In my capstone class for future secondary math teachers, I ask my students to come up with ideas for *engaging* their students with different topics in the secondary mathematics curriculum. In other words, the point of the assignment was not to devise a full-blown lesson plan on this topic. Instead, I asked my students to think about three different ways of getting their students interested in the topic in the first place.

I plan to share some of the best of these ideas on this blog (after asking my students’ permission, of course).

This student submission comes from my former student Brianna Horwedel. Her topic: working with the half-life of a radioactive element.

How can this topic be used in your students’ future courses in mathematics or science?

Half-Life of radioactive elements in Pre-calculus is generally used when introducing exponential decay. However, its main application is in the field of Chemistry and Archeology. If students go on to take any type of chemistry, they will definitely learn more about the half-life of radioactive elements and how long it takes to get rid of certain nuclear elements. The half-life of Carbon-14 is especially important in Archeology. Carbon-14 dating is a method used to determine the age of archeological artifacts of a biological origin using the half-life of Carbon-14. This process can date bone, wood, cloth, plant fibers, and more that are up to 50,000 years old. The way it works is as follows: as soon as a living organism dies, it stops taking in new carbon. The ratio of carbon-12 to carbon-14 is the same as every living thing. However, when an organism dies, the carbon-14 starts decaying with its half-life of 5,700 years. The carbon-12 does not decay. When an organism is found, they look at the ratio of carbon-12 to carbon-14 to determine the age based on the half-life of carbon-14.

How could you as a teacher create an activity or project that involves your topic?
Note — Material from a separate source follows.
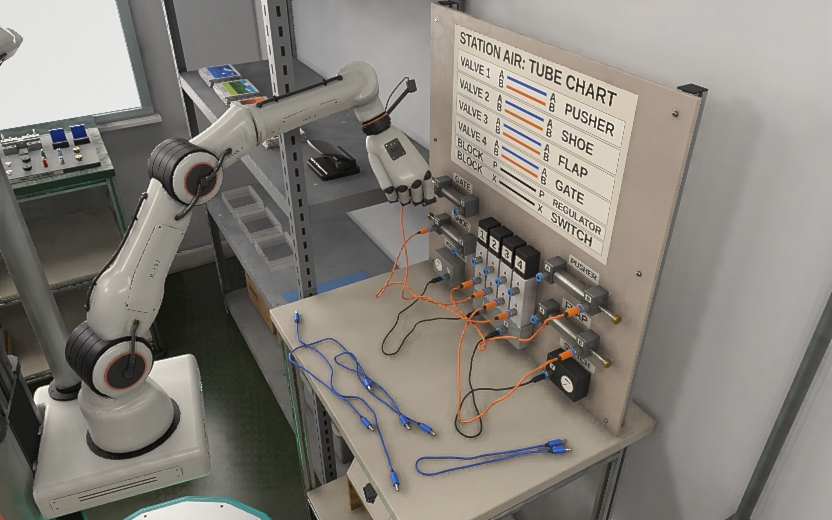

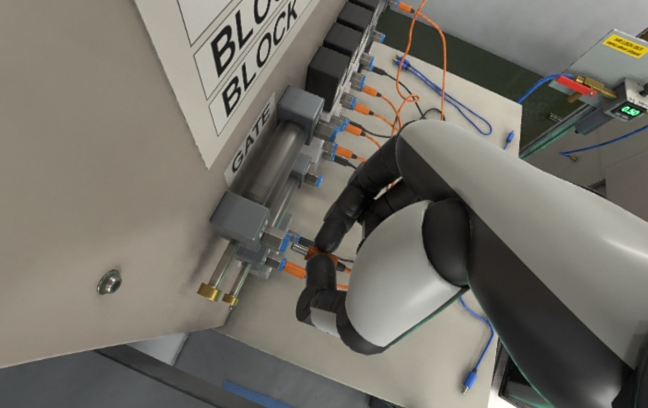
I think this topic lends itself nicely to a project. Firstly, I would come up with several half-lives and place them in a bowl. Each student would pick a half-life and have to make up an element. Using poster-board, they would give a brief description of what their element is and then create a graph illustrating their particular half-life. They would then present it to the class explaining how they graphed their line and what equation they used. They could also include a table of input and output values. This would be a great refresher on graphing exponential decays along with allowing a little creativity. I think the students would have a lot of fun with this type of project.

How can technology be used to effectively engage students with this topic?
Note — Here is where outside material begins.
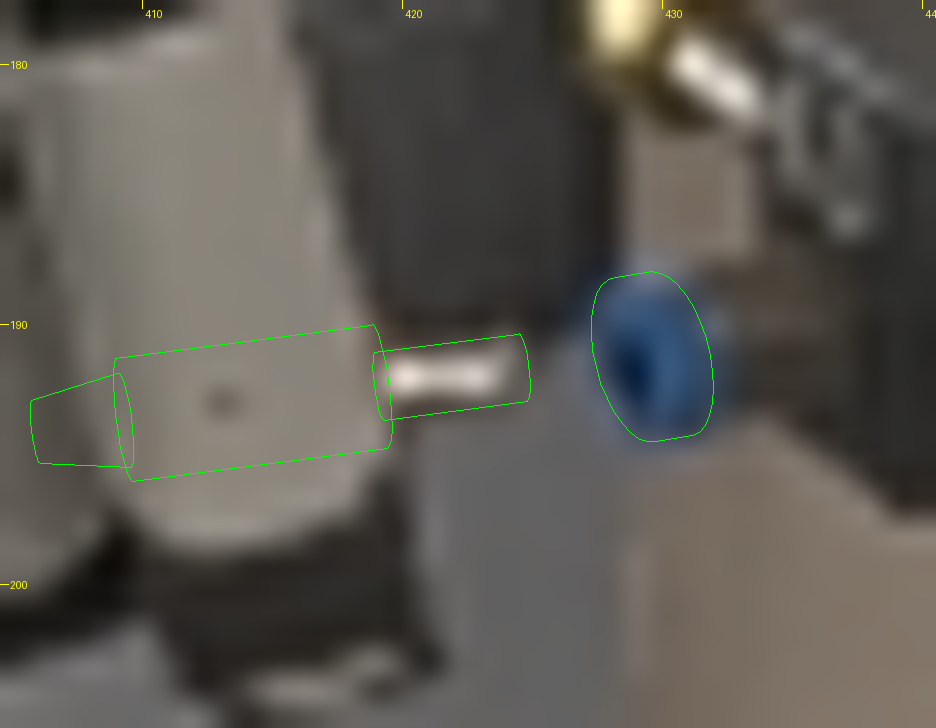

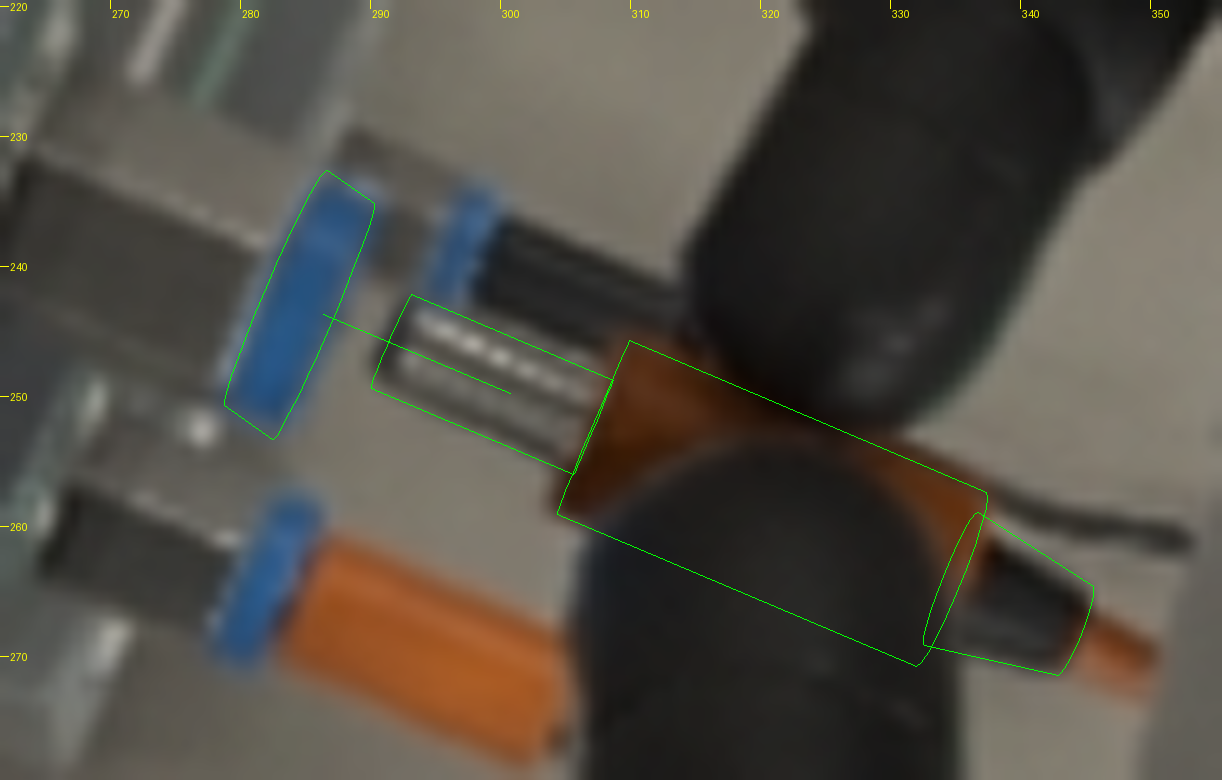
I found this really great web-site (https://jeopardylabs.com/play/exponential-growth-decay) that has an exponential growth and decay form of Jeopardy. It allows you to pick how many teams there are and then it sets up a Jeopardy board. This would be a really fun way to review at the end of a unit over exponential growth and decay. To make the students more engaged, I would offer extra credit to the team with the highest score at the end. Because it is in a game form, students are more likely to pay attention to this type of review.